Technical Abstract: Highly pathogenic avian influenza virus (HPAIV) infections in chickens produce a negative impact on egg production, and virus is deposited on surface and internal contents of eggs. Previously, vaccination maintained egg production and reduced egg contamination when challenged with a North American H5N2 HPAIV. However, Asian H5N1 HPAIV infected hens have a higher rate of egg contamination and higher levels of HPAIV in eggs than with H5N2 infected hens and the ability of vaccination to protect is unknown. Individually housed sham-vaccinated, inactivated H5N1 Once or Twice vaccinated adult White leghorn hens were challenged intranasally 2-weeks post-vaccination with clade 2.3.2.1 H5N1 HPAIV (A/chicken/Vietnam/NCVD-675/2011) (VN/11). The sham-vaccinated hens experienced 83% mortality within 3 days post-challenge (dpc), and major changes in reproductive parameters including drops in egg production and laying of soft and thin-shelled eggs.
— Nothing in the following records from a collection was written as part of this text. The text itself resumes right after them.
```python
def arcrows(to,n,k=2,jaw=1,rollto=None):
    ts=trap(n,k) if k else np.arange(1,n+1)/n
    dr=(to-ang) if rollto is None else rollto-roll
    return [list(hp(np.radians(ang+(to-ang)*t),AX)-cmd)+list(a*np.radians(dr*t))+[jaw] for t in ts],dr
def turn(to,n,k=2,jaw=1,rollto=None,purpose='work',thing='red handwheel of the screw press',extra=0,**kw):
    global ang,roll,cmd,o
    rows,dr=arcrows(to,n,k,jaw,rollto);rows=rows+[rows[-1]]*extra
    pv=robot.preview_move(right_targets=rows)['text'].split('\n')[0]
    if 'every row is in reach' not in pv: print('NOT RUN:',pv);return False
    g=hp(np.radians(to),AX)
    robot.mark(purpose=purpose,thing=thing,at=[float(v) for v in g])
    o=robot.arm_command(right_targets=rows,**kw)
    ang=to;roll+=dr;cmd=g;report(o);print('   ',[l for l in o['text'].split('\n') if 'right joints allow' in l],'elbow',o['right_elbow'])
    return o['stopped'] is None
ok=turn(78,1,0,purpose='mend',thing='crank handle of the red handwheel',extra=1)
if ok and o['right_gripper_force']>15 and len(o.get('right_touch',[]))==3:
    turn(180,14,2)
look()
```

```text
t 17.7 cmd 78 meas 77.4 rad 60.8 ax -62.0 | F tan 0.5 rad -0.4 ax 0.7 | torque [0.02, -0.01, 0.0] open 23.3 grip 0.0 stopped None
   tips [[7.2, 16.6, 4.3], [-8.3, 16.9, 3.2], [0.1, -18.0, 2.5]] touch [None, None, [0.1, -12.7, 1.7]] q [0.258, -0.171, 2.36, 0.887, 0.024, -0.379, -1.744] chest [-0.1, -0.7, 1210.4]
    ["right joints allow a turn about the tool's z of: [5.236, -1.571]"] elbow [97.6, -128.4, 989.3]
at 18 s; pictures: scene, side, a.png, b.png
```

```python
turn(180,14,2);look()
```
All Once and Twice vaccinated layers survived infection, although some Once vaccinated birds experienced thin-shelled egg production. Seroconversion of surviving birds was assessed, the presence and quantity of virus located on (egg shell) or within (albumin and yolk) eggs was determined, and histopathologic changes due to virus replication in the reproductive tract were examined in order to define the effect of once or twice vaccination as a mitigation strategy.